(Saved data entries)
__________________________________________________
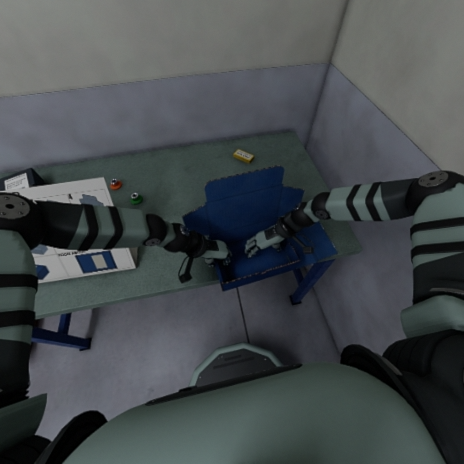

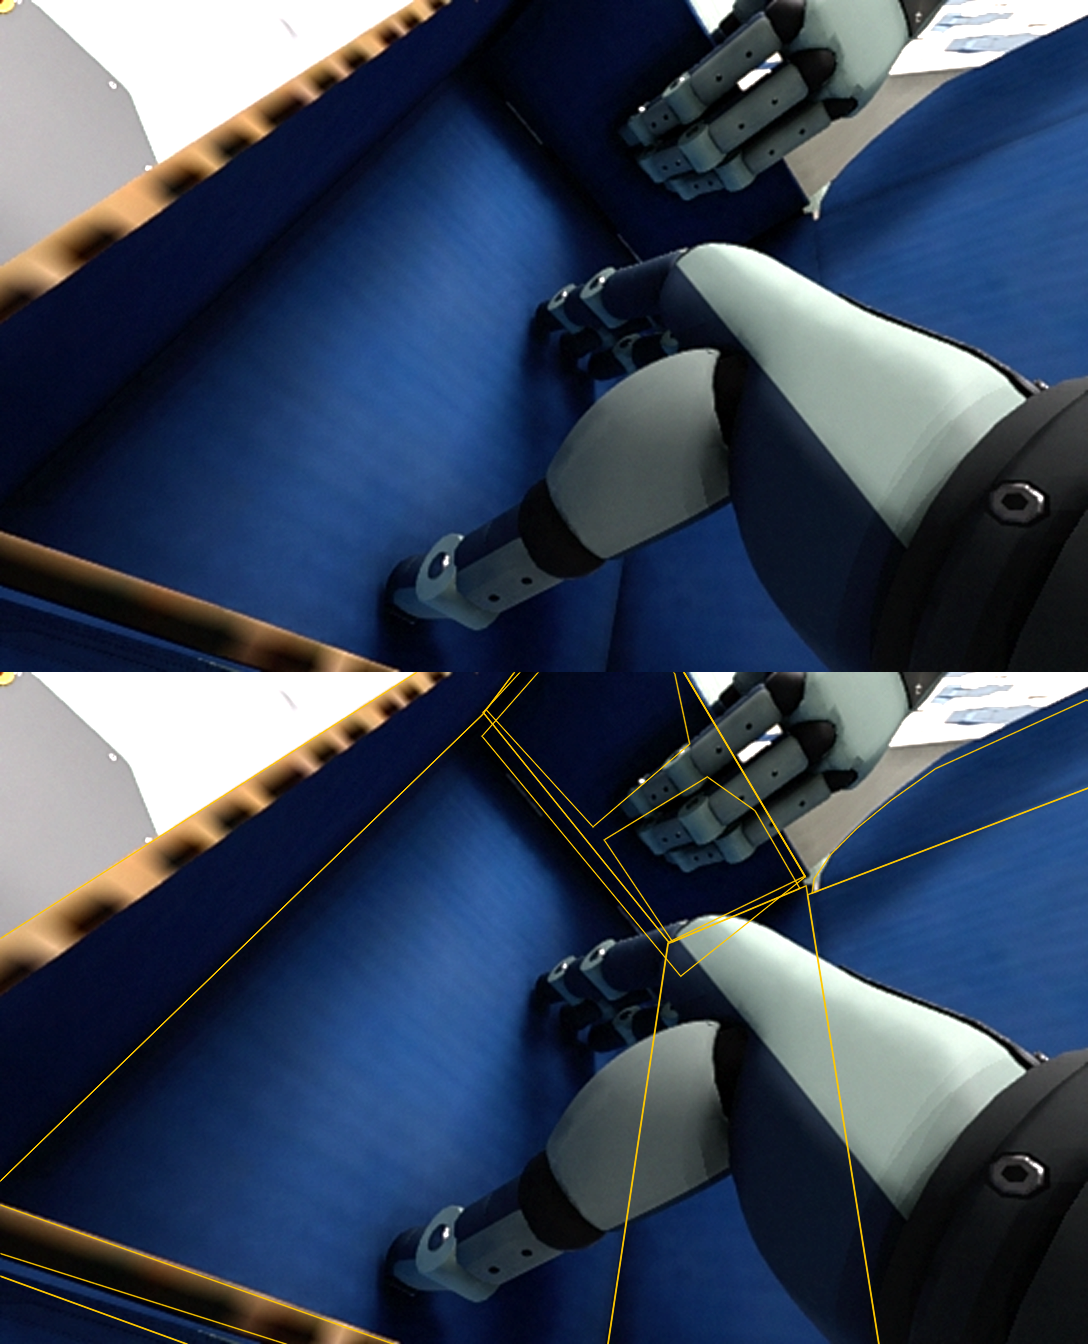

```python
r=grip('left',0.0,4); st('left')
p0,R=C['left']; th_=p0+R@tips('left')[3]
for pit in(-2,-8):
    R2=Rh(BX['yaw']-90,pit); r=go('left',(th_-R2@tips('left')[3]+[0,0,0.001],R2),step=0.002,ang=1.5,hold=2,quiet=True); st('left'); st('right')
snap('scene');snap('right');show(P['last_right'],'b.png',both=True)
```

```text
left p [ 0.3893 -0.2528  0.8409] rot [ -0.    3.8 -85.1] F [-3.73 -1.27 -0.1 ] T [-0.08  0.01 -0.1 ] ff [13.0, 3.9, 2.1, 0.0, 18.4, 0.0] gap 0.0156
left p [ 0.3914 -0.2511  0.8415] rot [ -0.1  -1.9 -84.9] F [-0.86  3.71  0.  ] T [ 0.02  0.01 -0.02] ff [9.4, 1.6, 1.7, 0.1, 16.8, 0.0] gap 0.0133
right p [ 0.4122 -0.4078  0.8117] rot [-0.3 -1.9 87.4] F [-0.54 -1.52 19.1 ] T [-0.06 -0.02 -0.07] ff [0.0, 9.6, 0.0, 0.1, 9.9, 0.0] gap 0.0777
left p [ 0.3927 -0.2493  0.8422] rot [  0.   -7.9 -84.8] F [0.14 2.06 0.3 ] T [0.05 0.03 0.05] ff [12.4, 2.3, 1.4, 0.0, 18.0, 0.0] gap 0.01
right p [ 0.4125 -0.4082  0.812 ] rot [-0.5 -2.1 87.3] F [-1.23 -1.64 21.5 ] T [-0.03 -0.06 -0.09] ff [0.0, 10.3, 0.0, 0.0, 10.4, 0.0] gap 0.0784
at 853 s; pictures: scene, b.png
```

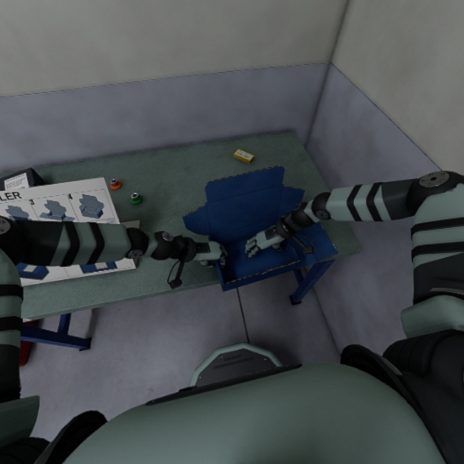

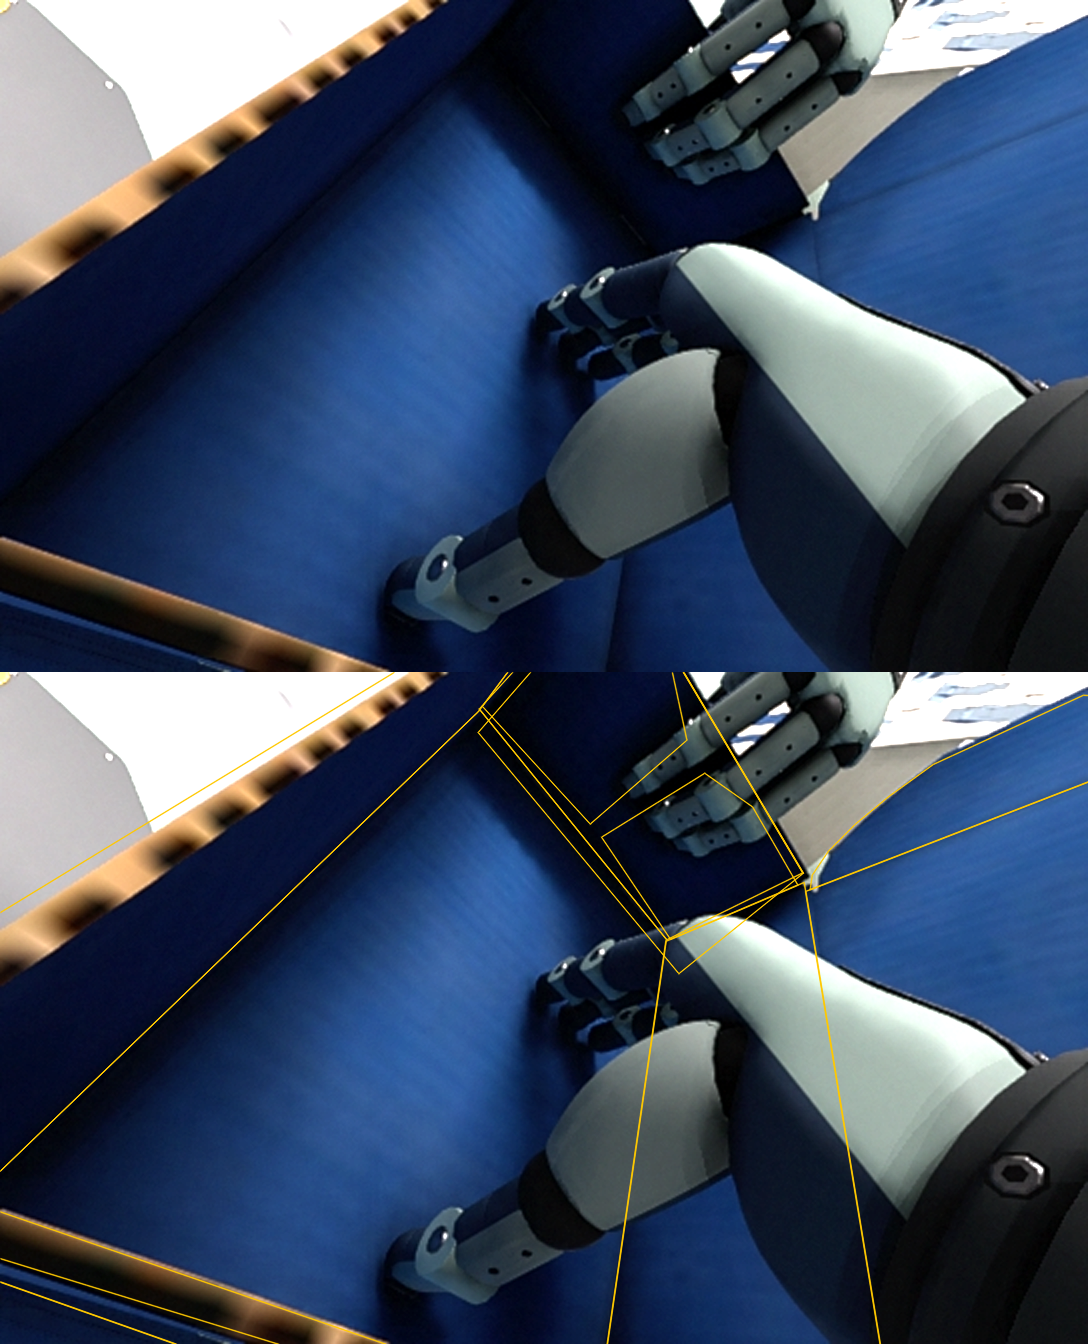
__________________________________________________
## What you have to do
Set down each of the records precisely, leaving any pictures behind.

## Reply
```python
r=grip('left',0.0,4); st('left')
p0,R=C['left']; th_=p0+R@tips('left')[3]
for pit in(-2,-8):
    R2=Rh(BX['yaw']-90,pit); r=go('left',(th_-R2@tips('left')[3]+[0,0,0.001],R2),step=0.002,ang=1.5,hold=2,quiet=True); st('left'); st('right')
snap('scene');snap('right');show(P['last_right'],'b.png',both=True)
```

```text
left p [ 0.3893 -0.2528  0.8409] rot [ -0.    3.8 -85.1] F [-3.73 -1.27 -0.1 ] T [-0.08  0.01 -0.1 ] ff [13.0, 3.9, 2.1, 0.0, 18.4, 0.0] gap 0.0156
left p [ 0.3914 -0.2511  0.8415] rot [ -0.1  -1.9 -84.9] F [-0.86  3.71  0.  ] T [ 0.02  0.01 -0.02] ff [9.4, 1.6, 1.7, 0.1, 16.8, 0.0] gap 0.0133
right p [ 0.4122 -0.4078  0.8117] rot [-0.3 -1.9 87.4] F [-0.54 -1.52 19.1 ] T [-0.06 -0.02 -0.07] ff [0.0, 9.6, 0.0, 0.1, 9.9, 0.0] gap 0.0777
left p [ 0.3927 -0.2493  0.8422] rot [  0.   -7.9 -84.8] F [0.14 2.06 0.3 ] T [0.05 0.03 0.05] ff [12.4, 2.3, 1.4, 0.0, 18.0, 0.0] gap 0.01
right p [ 0.4125 -0.4082  0.812 ] rot [-0.5 -2.1 87.3] F [-1.23 -1.64 21.5 ] T [-0.03 -0.06 -0.09] ff [0.0, 10.3, 0.0, 0.0, 10.4, 0.0] gap 0.0784
at 853 s; pictures: scene, b.png
```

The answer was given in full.